En ese momento alguien abrió la puerta. La enfermera cara de puño entró a la habitación. Al parecer tendría que soportarla a ella también.
Primero dirigió su atención a Mike, a quien le dedicó una amplia sonrisa.
—¿Cómo amaneció mi paciente favorito? —preguntó la mujer.
Su tono alegre no era más que una máscara. Su pregunta era una mentira total. Mentira cuyo propósito tenía que hacer sentir bien a un muchacho que se estaba muriendo. ¡Como si el buen trato fuese a curarlo!
—Bien, Juanita —respondió Mike—. Hoy me encuentro mejor que nunca. Tengo el ánimo por las nubes.
—Me alegro mucho —añadió la enfermera.
Empezó a revisar las máquinas que ayudaban al joven a mantenerse con vida. Luego anotó todo en su planilla.
—Está todo muy bien, Mike —informó la mujer—. Más tarde el doctor Gómez vendrá a verte. Sigue así y todo irá bien.
—Dios quiera que así sea —respondió el muchacho.
La mujer ahora se dirigió a mí. Reviso la intravenosa sin decir ninguna palabra. Luego examinó mi pulso y mi presión.

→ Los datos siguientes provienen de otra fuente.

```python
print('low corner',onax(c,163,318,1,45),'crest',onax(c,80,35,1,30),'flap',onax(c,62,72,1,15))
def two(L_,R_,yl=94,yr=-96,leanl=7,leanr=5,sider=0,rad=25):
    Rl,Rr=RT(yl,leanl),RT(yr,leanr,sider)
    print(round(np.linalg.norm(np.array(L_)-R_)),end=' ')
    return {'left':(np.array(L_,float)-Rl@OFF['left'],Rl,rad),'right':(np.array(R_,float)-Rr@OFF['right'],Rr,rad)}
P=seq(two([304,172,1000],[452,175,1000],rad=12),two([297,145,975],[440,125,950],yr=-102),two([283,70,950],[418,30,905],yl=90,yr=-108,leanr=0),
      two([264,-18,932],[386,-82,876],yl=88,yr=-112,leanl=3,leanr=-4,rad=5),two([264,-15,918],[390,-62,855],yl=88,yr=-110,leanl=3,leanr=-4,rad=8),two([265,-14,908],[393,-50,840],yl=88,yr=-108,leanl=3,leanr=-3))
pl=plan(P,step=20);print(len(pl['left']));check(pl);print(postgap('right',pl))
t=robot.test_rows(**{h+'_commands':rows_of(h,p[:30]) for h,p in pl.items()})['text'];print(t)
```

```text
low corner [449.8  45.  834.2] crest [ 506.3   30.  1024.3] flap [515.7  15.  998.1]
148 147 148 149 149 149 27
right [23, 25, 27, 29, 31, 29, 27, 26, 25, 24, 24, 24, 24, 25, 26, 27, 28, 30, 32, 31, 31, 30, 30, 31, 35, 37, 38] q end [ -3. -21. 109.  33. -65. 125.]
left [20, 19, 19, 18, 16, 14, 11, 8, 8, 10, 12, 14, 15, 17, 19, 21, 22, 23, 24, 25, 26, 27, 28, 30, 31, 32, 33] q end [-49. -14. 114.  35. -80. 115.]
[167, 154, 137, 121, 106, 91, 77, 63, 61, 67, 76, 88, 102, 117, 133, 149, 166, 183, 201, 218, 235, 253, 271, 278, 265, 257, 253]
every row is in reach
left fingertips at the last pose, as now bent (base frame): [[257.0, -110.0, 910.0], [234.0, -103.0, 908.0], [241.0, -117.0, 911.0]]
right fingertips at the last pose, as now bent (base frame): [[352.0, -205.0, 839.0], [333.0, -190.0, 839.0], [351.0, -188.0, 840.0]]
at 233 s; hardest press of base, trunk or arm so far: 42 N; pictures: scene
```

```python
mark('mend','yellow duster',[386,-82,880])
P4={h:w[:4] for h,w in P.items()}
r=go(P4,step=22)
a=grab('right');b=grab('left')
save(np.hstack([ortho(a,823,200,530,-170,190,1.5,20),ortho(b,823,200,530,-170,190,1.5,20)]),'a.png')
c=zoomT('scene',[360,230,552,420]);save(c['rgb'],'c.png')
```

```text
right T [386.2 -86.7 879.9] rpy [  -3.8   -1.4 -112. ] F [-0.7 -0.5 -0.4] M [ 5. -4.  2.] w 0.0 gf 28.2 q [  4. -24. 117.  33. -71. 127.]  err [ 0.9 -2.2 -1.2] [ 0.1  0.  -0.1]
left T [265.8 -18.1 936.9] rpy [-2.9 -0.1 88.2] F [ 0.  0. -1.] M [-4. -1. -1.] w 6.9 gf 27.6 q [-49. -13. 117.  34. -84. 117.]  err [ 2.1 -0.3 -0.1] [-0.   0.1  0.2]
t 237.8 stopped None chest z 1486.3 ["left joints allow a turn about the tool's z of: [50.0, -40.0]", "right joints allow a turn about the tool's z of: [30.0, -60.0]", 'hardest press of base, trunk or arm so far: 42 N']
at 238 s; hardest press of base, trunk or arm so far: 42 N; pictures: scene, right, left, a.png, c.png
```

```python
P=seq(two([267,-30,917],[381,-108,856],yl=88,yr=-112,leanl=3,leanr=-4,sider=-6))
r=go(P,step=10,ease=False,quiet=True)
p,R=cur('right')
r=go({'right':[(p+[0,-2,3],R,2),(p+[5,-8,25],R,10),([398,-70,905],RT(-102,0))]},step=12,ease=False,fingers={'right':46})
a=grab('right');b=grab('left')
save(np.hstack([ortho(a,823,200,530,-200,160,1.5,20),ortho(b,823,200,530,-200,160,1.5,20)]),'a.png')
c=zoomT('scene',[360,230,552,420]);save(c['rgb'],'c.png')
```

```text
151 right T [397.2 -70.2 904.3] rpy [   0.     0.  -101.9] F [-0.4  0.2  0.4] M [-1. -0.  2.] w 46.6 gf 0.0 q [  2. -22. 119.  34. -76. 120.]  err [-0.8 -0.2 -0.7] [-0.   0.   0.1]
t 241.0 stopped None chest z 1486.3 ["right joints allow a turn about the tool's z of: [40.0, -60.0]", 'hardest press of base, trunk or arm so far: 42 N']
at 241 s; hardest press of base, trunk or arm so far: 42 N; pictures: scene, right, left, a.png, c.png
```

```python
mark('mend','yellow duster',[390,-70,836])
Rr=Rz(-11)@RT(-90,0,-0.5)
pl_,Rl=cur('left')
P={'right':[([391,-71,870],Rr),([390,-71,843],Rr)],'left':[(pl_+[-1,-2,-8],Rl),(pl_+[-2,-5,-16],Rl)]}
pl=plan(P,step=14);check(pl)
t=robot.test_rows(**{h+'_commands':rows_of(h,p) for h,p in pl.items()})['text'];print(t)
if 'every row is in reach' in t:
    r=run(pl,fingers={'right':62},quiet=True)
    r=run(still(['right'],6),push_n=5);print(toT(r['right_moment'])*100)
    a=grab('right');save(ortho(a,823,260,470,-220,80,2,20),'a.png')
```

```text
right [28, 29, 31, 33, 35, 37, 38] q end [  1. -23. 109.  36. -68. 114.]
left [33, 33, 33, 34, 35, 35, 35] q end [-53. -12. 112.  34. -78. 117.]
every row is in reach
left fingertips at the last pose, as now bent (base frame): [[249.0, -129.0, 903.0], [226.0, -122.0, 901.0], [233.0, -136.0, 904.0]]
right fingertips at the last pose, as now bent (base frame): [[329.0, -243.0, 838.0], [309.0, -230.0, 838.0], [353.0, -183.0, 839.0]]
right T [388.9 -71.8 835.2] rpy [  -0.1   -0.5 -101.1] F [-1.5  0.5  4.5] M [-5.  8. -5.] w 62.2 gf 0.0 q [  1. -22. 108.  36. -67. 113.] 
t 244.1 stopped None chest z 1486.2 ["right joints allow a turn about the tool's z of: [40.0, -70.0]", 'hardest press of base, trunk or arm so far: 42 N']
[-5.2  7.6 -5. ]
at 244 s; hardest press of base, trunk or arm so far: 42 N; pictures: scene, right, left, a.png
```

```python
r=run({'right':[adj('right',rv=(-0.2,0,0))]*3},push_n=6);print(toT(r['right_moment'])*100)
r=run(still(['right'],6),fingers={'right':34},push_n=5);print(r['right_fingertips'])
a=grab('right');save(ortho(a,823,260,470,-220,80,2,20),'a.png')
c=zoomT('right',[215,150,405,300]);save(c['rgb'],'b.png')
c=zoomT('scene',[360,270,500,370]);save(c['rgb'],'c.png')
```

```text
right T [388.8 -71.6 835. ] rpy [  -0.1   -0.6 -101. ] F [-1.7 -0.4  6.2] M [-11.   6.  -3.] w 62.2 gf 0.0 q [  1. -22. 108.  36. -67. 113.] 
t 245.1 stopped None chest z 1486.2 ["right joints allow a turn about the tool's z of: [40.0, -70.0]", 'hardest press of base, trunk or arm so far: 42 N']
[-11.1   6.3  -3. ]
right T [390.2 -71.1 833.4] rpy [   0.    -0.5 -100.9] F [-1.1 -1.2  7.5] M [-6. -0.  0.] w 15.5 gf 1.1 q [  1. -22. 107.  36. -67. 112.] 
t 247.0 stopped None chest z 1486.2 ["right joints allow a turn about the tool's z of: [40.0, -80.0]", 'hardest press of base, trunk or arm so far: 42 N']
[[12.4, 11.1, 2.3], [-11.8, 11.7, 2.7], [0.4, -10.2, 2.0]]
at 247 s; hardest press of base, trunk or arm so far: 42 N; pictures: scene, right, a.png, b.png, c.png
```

—¿Sabe cuándo me darán de alta? —pregunté.
—Según lo que veo, mañana se puede ir de aquí —respondió dedicándome su mirada mortífera.
—Gracias, Juanita —comenté con una sonrisa burlona.
Si las miradas matarán, estaría ya en la morgue. La enfermera salió del lugar con su cara de pocos amigos. En realidad, no sabía a ciencia cierta que le había hecho para que sintiera esa aversión por mí.
Sin embargo, ya me había acostumbrado. Siempre fue así; el odio era lo único que los demás solían sentir por mí. Hay personas que nacen para simplemente no caerle bien a nadie.
La vida no tiene sentido si nadie te quiere. Si no eres capaz de amar. Sin amor todo es vacío; todo es frío, cruel, sin fondo ni forma. Sin amor no hay inspiración, color, poesía, canción, arte. Sin amor no hay nada. Sin amor no hay vida.